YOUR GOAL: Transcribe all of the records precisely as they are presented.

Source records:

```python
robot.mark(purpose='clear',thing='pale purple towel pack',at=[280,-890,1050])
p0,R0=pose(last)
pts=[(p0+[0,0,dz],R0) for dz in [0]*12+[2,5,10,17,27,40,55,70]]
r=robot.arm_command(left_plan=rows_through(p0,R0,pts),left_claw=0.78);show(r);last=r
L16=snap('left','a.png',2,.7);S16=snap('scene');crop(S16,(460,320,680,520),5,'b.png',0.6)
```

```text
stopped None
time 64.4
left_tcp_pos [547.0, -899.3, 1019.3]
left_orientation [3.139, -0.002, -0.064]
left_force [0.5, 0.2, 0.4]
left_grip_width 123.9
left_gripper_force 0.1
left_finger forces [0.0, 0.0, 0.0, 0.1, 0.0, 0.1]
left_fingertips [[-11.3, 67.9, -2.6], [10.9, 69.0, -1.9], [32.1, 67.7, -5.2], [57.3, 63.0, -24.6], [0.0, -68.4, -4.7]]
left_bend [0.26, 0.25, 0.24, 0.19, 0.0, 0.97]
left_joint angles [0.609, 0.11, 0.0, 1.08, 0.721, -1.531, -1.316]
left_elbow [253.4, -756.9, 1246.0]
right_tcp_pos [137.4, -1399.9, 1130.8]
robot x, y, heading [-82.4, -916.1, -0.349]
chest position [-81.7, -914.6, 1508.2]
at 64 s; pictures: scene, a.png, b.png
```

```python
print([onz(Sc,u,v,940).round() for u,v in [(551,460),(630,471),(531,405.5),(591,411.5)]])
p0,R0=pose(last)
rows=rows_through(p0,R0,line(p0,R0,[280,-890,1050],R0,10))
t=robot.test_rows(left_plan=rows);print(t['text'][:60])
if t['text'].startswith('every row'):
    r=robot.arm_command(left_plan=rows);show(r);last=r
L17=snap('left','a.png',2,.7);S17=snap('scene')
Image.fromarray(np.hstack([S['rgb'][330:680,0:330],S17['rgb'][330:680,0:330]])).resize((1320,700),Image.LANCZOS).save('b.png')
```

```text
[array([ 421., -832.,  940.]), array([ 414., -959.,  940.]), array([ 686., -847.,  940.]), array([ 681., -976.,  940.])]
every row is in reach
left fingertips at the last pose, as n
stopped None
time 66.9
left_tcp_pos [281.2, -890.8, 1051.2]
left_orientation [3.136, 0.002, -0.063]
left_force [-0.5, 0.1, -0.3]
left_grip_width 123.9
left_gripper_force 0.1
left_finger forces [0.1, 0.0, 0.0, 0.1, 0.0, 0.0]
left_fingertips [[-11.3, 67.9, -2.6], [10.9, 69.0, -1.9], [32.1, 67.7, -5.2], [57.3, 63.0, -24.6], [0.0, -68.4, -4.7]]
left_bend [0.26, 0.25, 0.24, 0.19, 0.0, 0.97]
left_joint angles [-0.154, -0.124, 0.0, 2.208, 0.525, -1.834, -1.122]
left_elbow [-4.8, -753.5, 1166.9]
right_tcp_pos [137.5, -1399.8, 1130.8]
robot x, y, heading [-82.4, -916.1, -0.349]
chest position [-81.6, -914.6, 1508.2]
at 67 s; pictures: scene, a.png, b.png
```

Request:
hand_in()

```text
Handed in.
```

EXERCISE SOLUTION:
```python
robot.mark(purpose='clear',thing='pale purple towel pack',at=[280,-890,1050])
p0,R0=pose(last)
pts=[(p0+[0,0,dz],R0) for dz in [0]*12+[2,5,10,17,27,40,55,70]]
r=robot.arm_command(left_plan=rows_through(p0,R0,pts),left_claw=0.78);show(r);last=r
L16=snap('left','a.png',2,.7);S16=snap('scene');crop(S16,(460,320,680,520),5,'b.png',0.6)
```

```text
stopped None
time 64.4
left_tcp_pos [547.0, -899.3, 1019.3]
left_orientation [3.139, -0.002, -0.064]
left_force [0.5, 0.2, 0.4]
left_grip_width 123.9
left_gripper_force 0.1
left_finger forces [0.0, 0.0, 0.0, 0.1, 0.0, 0.1]
left_fingertips [[-11.3, 67.9, -2.6], [10.9, 69.0, -1.9], [32.1, 67.7, -5.2], [57.3, 63.0, -24.6], [0.0, -68.4, -4.7]]
left_bend [0.26, 0.25, 0.24, 0.19, 0.0, 0.97]
left_joint angles [0.609, 0.11, 0.0, 1.08, 0.721, -1.531, -1.316]
left_elbow [253.4, -756.9, 1246.0]
right_tcp_pos [137.4, -1399.9, 1130.8]
robot x, y, heading [-82.4, -916.1, -0.349]
chest position [-81.7, -914.6, 1508.2]
at 64 s; pictures: scene, a.png, b.png
```

```python
print([onz(Sc,u,v,940).round() for u,v in [(551,460),(630,471),(531,405.5),(591,411.5)]])
p0,R0=pose(last)
rows=rows_through(p0,R0,line(p0,R0,[280,-890,1050],R0,10))
t=robot.test_rows(left_plan=rows);print(t['text'][:60])
if t['text'].startswith('every row'):
    r=robot.arm_command(left_plan=rows);show(r);last=r
L17=snap('left','a.png',2,.7);S17=snap('scene')
Image.fromarray(np.hstack([S['rgb'][330:680,0:330],S17['rgb'][330:680,0:330]])).resize((1320,700),Image.LANCZOS).save('b.png')
```

```text
[array([ 421., -832.,  940.]), array([ 414., -959.,  940.]), array([ 686., -847.,  940.]), array([ 681., -976.,  940.])]
every row is in reach
left fingertips at the last pose, as n
stopped None
time 66.9
left_tcp_pos [281.2, -890.8, 1051.2]
left_orientation [3.136, 0.002, -0.063]
left_force [-0.5, 0.1, -0.3]
left_grip_width 123.9
left_gripper_force 0.1
left_finger forces [0.1, 0.0, 0.0, 0.1, 0.0, 0.0]
left_fingertips [[-11.3, 67.9, -2.6], [10.9, 69.0, -1.9], [32.1, 67.7, -5.2], [57.3, 63.0, -24.6], [0.0, -68.4, -4.7]]
left_bend [0.26, 0.25, 0.24, 0.19, 0.0, 0.97]
left_joint angles [-0.154, -0.124, 0.0, 2.208, 0.525, -1.834, -1.122]
left_elbow [-4.8, -753.5, 1166.9]
right_tcp_pos [137.5, -1399.8, 1130.8]
robot x, y, heading [-82.4, -916.1, -0.349]
chest position [-81.6, -914.6, 1508.2]
at 67 s; pictures: scene, a.png, b.png
```

Request:
hand_in()

```text
Handed in.
```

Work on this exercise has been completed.